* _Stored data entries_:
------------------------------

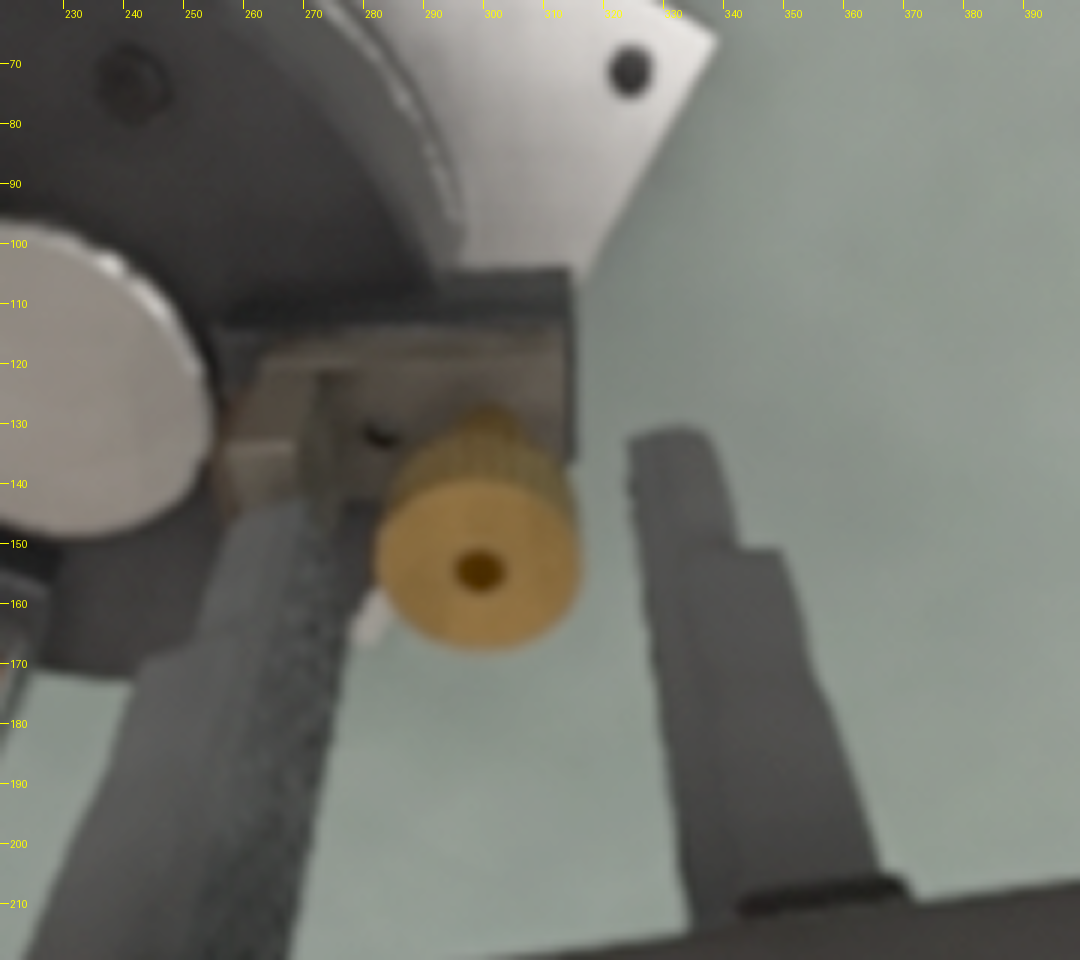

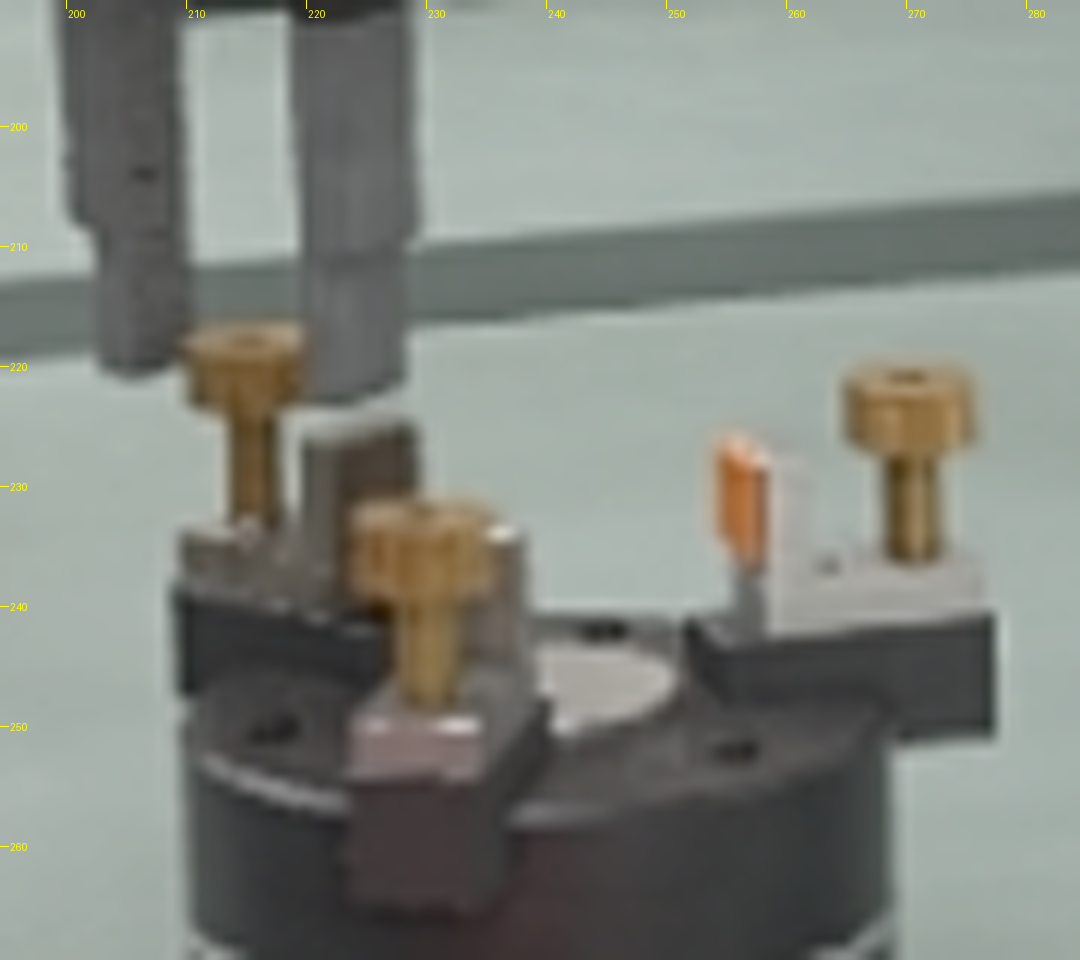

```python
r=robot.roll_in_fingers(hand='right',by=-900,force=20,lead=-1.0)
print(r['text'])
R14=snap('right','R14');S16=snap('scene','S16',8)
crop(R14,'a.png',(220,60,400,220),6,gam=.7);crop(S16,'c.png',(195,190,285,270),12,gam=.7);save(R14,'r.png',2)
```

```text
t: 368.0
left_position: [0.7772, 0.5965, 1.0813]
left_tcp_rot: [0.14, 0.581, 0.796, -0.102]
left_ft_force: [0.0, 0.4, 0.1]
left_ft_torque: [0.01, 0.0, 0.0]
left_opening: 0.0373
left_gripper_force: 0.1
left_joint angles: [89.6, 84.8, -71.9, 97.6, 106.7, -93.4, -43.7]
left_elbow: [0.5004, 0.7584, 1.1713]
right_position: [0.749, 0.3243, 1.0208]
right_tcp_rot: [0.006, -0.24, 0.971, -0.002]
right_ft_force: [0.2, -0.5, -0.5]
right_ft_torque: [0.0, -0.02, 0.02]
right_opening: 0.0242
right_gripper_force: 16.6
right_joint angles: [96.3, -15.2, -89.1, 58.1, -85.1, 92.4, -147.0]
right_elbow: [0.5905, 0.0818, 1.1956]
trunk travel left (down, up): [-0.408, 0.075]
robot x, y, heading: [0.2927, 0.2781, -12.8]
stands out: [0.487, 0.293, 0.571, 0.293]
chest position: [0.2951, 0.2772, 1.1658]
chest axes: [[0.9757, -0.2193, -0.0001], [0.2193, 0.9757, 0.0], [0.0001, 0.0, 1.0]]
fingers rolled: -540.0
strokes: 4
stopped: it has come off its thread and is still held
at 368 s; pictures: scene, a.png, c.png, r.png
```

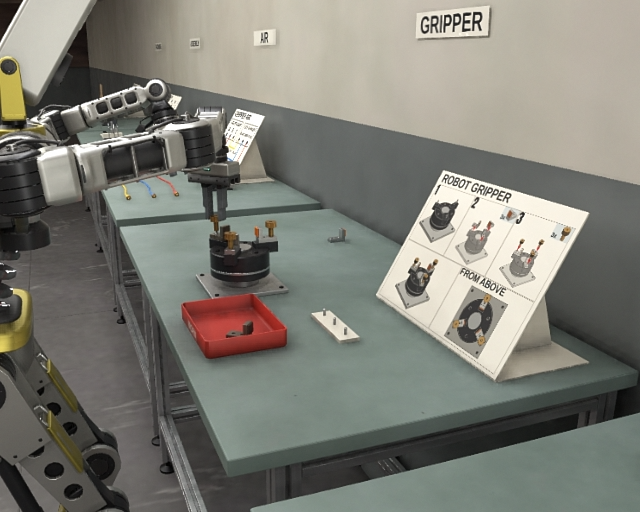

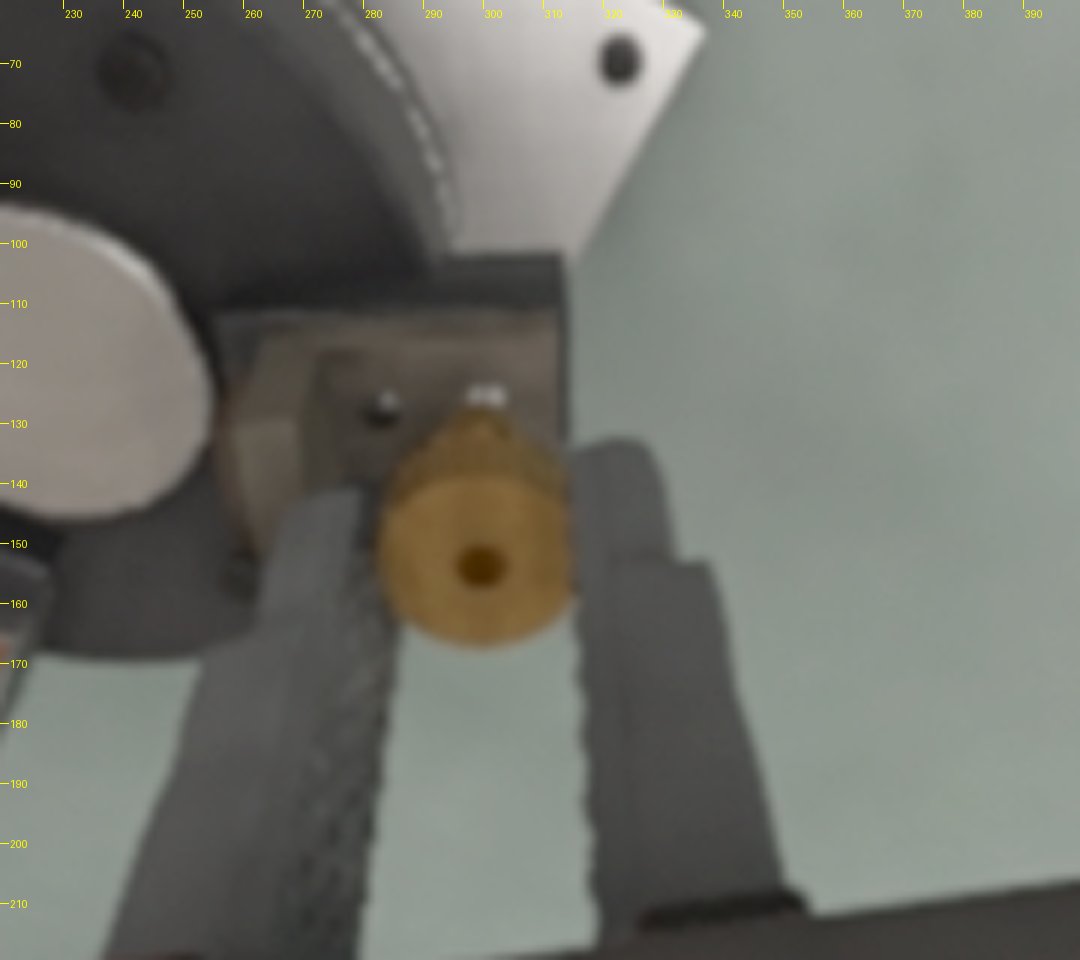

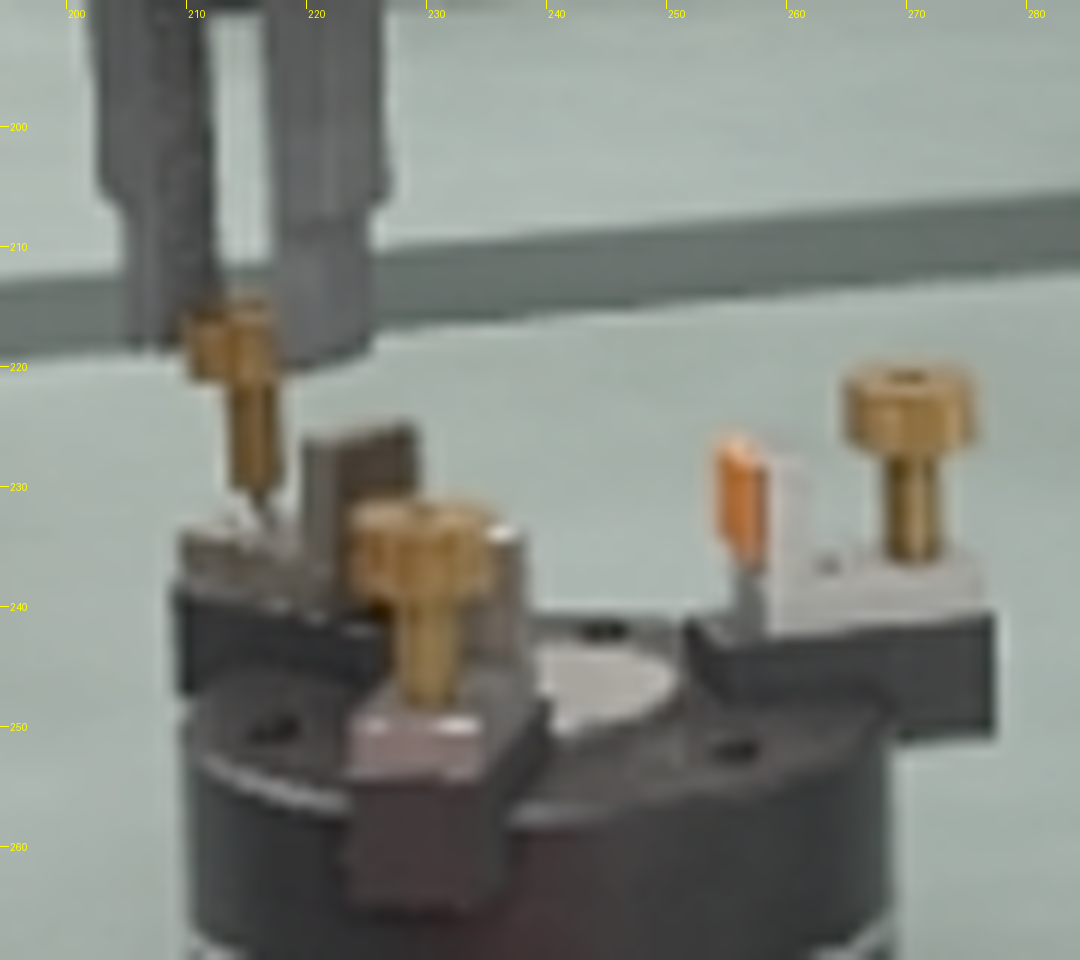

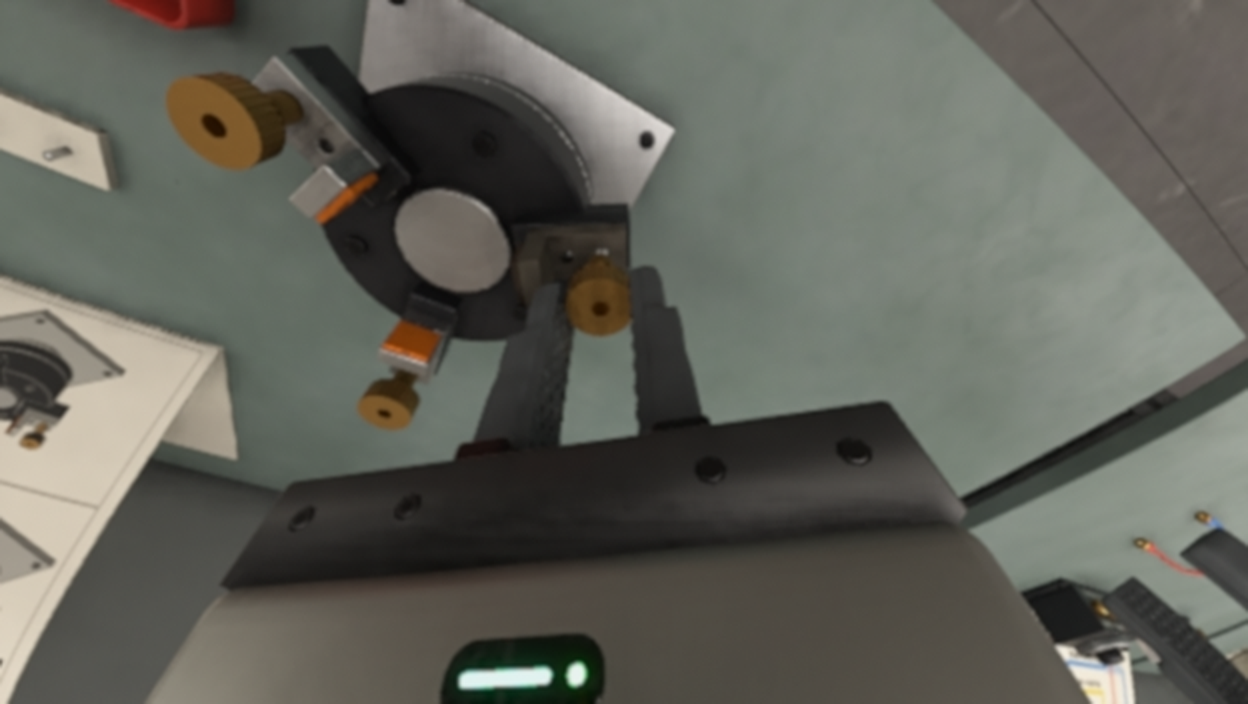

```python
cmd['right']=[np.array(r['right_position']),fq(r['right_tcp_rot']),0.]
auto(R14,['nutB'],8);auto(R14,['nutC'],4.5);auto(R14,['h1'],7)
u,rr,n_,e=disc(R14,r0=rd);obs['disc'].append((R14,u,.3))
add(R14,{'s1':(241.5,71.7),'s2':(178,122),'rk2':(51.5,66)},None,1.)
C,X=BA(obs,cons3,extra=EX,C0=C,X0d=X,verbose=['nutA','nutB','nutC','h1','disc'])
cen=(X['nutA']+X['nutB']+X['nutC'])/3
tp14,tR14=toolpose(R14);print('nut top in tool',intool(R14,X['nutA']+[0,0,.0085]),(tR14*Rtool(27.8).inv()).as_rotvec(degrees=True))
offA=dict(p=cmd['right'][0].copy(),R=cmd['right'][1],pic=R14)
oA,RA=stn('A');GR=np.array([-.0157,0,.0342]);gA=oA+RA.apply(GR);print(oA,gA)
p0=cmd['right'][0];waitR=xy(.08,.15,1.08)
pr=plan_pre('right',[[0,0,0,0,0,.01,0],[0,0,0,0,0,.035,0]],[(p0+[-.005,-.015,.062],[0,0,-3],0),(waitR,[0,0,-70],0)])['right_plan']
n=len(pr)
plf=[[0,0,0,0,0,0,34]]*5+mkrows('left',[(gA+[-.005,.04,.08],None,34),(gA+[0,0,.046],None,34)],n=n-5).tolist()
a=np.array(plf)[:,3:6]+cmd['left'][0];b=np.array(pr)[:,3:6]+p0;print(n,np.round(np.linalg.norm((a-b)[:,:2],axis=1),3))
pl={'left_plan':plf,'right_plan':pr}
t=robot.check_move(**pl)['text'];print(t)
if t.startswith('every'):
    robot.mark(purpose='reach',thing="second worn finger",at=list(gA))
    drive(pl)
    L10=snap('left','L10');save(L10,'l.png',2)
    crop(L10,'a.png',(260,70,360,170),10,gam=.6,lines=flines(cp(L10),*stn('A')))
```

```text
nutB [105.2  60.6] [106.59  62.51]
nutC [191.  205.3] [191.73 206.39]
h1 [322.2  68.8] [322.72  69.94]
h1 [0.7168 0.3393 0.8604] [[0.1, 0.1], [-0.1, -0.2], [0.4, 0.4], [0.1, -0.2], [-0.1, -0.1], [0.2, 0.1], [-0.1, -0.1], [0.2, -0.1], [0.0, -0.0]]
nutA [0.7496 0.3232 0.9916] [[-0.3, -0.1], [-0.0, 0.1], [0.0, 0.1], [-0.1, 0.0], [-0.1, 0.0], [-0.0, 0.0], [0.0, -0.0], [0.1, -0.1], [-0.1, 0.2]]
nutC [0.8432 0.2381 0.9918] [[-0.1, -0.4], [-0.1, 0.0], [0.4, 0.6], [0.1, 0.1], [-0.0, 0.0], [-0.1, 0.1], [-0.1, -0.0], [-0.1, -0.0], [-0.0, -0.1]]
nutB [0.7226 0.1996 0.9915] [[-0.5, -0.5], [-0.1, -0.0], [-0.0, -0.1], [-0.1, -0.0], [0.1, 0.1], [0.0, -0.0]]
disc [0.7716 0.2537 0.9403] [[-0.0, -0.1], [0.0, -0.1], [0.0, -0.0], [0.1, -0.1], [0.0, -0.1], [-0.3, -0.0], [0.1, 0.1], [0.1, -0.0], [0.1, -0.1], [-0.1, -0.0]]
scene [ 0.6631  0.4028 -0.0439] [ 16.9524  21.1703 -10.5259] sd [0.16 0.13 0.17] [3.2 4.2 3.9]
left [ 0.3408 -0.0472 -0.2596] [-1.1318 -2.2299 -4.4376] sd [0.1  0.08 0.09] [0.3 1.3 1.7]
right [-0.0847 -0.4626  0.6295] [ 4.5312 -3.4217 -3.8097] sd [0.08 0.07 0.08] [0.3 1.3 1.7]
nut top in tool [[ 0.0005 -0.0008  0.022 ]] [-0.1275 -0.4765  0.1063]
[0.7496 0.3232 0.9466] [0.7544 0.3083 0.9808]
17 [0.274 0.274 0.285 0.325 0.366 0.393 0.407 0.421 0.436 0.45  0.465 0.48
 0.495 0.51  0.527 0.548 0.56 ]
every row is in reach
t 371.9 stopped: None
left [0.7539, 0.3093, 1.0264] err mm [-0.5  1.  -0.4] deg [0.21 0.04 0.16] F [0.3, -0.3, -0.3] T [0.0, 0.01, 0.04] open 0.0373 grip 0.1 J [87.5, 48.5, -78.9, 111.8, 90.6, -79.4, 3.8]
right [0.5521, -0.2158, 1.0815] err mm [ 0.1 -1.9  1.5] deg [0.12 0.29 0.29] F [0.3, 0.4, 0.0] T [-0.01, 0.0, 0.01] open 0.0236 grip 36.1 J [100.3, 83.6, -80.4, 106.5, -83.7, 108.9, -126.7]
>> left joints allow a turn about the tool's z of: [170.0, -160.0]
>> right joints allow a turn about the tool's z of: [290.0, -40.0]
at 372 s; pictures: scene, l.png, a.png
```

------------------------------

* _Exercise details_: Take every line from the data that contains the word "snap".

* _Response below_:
R14=snap('right','R14');S16=snap('scene','S16',8)
    L10=snap('left','L10');save(L10,'l.png',2)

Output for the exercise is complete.